シャドーITは、ビジネステクノロジストとどう違うのか?

 シャドーITは、ビジネス部門がIT部門を通さずに独自に調達、利用するITや、ビジネス部門内でこうした調達、利用する個人やグループを指す。これに対し、ビジネステクノロジストは重要性の高い事項に取り組み、活動の透明性が高い。多くの場合、IT部門と密接に連携している。ほとんどのビジネステクノロジストは、IT部門とのパートナーシップを非常に価値があるものと考えている。イノベーション、セキュリティ、活動のスピードアップに役立つからだ。

ビジネステクノロジストは、ITからより多くの価値を引き出すことにどう貢献するのか?

 Gartnerの調査によると、ビジネステクノロジストに備えと権限を与えているIT部門は、デジタルビジネストランスフォーメーションを加速できる可能性が2.5倍高くなる。デジタル機能の構築の民主化により、こうしたIT部門はデジタルの取り組みを実現させ、短期間で価値を引き出せる。

 さらに、こうしたIT部門は、デジタル分野でのライバルとの競争や、業界の不測の事態による混乱といった課題もうまく克服できる。ビジネステクノロジストがいることで、最近のCxO(最高責任者レベルの役員)が行う最も戦略的で重要な会話の中心に、ITを据えることができる。

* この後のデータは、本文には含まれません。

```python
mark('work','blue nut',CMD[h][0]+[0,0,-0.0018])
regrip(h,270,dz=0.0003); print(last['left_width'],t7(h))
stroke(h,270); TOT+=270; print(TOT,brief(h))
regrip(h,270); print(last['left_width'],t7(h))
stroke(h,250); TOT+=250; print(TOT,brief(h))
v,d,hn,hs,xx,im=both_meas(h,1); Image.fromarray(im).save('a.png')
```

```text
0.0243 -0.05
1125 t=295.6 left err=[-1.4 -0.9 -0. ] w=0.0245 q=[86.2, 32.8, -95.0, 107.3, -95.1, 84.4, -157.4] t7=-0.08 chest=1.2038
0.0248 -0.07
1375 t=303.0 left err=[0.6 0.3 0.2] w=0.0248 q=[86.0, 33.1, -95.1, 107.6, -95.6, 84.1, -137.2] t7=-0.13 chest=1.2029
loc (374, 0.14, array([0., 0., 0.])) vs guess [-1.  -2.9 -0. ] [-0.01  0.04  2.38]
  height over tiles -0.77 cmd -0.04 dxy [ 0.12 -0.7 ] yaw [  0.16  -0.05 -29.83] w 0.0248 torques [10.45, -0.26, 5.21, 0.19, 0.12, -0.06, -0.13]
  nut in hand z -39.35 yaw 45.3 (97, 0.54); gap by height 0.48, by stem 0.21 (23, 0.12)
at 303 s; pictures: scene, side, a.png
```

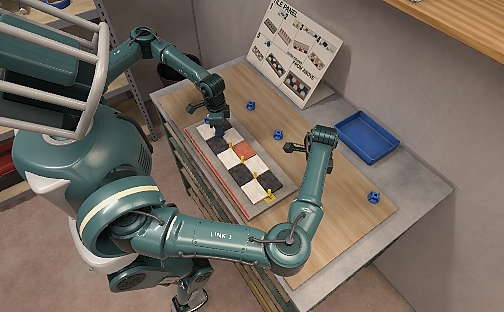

ビジネステクノロジストはどんなプロジェクトに携わるのか?

 ビジネステクノロジストの仕事は、4つのカテゴリーに大別される。

  • AI(人工知能)や高度なアナリティクスを利用して洞察力やパーソナライゼーションを追求し、価格設定やマーケティング、モデリングなどに応用する
  • 予測分析を利用して複雑なシステムを最適化することで、ダウンタイムを最小化する
  • RPA(ロボティックプロセスオートメーション)によって手作業を自動化し、生産性向上につなげる
  • さまざまなチャネルでの顧客体験を統合し、オムニチャネル体験を提供する

 これらは、組織にとって重要な注力分野だ。ビジネステクノロジストがExcelマクロを作成する単なるアマチュアではなく、非常に重要な機能に目覚ましく貢献していることは極めて明らかだ。

ビジネステクノロジストの存在は、企業の業務モデルを変えるか?

 間違いなく変える。ビジネス部門の幹部などの業務のあり方や、ビジネステクノロジストとの関わり方が大きく進化する。例えば、次のような進化の方向が予想される。

  • ビジネス部門のゼネラルマネジャーは、ビジネステクノロジストをフュージョンチーム(技術と他の分野の専門人材の混合チーム)の一員に加えるというアイデアを、受け入れることが求められる
  • これまで官僚的な統制を進めてきた管理部門は、デジタルに関する説明責任をビジネステクノロジストに円滑に移譲することが求められる
  • これまで、人事部門は役割の明確化を重視してきたが、役割の柔軟性と、チーム間でのスタッフのローテーションを後押しする必要がある
  • 情報セキュリティ部門はこれまで、チェックポイントに基づいてセキュリティコンプライアンスを徹底してきたが、ビジネステクノロジストが適切な判断の下で自律的に仕事ができるように支援することが求められている

ビジネステクノロジストの台頭という文脈の中で、CIO(最高情報責任者)の役割はどのように変化しているのか?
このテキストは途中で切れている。